This post is written against the .NET Aspire Preview 2 release, so it may change when the final version is released.
Recently, I've been building an app using .NET Aspire which I'm using PostgreSQL as the database and Azure Storage Blobs and Queues in.
.NET Aspire is awesome for this, as you can setup a developer inner loop super simply with the components that ship, and the nice thing about this is that locally PostgreSQL is run in a Docker container and Azure Storage uses the Azurite storage emulator (which also happens to run in a container).
The problem with this is that when you restart your app, you lose all the data in the database and storage emulator, since they are started fresh each time.
Turns out, it's a pretty easy fix - all that you need to do is mount a volume into the container where it would store it's data.
Here's the PostgreSQL example:
IResourceBuilder<PostgresContainerResource> postgresContainerDefinition = builder.AddPostgresContainer();
if (builder.Environment.IsDevelopment())
{
postgresContainerDefinition
// Mount the Postgres data directory into the container so that the database is persisted
.WithVolumeMount("./data/postgres", "/var/lib/postgresql/data", VolumeMountType.Bind);
}
And here's the Azure Storage example:
IResourceBuilder<AzureStorageResource> storage = builder.AddAzureStorage("azure-storage");
if (builder.Environment.IsDevelopment())
{
storage.UseEmulator()
.WithAnnotation(new VolumeMountAnnotation("./data/azurite", "/data", VolumeMountType.Bind));
}
With this I'm mounting the ./data/<service name>
folder from within the AppHost project into the respective data paths, but also wrapping them with a builder.Environment.IsDevelopment()
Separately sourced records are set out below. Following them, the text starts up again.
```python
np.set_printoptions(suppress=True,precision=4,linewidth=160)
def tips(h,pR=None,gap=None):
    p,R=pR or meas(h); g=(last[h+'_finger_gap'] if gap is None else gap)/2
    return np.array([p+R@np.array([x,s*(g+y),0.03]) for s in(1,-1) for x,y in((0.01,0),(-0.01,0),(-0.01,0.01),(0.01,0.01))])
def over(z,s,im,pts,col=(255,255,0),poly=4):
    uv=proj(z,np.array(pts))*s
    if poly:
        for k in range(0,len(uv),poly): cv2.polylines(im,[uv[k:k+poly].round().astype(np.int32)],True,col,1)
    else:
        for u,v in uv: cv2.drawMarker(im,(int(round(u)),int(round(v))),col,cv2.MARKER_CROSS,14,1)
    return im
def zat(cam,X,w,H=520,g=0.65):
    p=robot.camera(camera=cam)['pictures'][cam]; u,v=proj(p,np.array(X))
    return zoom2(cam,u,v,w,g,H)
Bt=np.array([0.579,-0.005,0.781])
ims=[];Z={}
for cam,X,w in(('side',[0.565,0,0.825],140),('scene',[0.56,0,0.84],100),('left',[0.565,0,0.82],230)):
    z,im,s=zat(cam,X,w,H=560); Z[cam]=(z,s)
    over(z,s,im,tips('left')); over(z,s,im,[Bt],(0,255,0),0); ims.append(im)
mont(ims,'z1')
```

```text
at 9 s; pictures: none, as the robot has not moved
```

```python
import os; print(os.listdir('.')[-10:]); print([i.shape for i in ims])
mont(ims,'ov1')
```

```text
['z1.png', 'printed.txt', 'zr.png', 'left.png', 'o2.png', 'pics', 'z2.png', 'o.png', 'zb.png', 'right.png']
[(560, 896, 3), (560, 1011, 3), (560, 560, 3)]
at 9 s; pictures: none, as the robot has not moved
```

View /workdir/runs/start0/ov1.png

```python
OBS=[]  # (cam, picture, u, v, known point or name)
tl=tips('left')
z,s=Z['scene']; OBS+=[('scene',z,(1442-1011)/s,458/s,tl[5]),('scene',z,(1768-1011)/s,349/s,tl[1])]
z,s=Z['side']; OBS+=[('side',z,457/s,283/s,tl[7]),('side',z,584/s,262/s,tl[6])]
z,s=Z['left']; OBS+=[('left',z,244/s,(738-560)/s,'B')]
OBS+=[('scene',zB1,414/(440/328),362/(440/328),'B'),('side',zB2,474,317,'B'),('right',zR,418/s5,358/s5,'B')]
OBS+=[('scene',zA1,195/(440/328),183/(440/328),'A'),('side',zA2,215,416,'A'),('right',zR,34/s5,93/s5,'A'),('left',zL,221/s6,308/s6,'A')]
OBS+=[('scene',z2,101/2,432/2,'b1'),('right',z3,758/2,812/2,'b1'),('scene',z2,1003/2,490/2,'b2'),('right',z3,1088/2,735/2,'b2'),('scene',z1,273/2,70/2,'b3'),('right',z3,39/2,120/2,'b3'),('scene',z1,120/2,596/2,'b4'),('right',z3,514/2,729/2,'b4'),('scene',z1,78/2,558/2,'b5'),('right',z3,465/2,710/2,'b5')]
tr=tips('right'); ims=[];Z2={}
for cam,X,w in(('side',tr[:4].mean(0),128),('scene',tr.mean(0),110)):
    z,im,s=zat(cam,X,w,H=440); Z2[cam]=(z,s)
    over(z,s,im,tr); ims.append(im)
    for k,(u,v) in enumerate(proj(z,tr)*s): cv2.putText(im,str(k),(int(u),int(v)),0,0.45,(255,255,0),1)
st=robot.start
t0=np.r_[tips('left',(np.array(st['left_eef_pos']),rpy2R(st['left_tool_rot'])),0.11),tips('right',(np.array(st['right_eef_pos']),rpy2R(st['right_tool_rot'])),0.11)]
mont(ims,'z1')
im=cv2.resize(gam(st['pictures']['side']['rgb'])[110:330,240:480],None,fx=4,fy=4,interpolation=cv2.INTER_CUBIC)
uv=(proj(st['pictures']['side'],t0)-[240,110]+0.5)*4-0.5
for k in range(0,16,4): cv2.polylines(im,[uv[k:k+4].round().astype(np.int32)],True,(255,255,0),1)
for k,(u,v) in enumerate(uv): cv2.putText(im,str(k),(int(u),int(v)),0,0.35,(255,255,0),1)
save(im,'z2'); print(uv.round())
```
check so that it only happens when running locally (since you don't want to mount volumes in production - we'll use the Azure services for that).
Note: The Azure Storage emulator doesn't have a
WithVolumeMount
method, so we have to use theWithAnnotation
method, which is what theWithVolumeMount
method wraps anyway. Also, due to this pull request it's likely there'll be an easier way come Preview 3, where you provide the./data/azurite
path as part of theUseEmulator
method.
Now when I restart my app, the data is persisted, meaning I don't have to rebuild state each time. Just make sure you put those paths in the .gitignore
file so that you don't accidentally commit them to source control!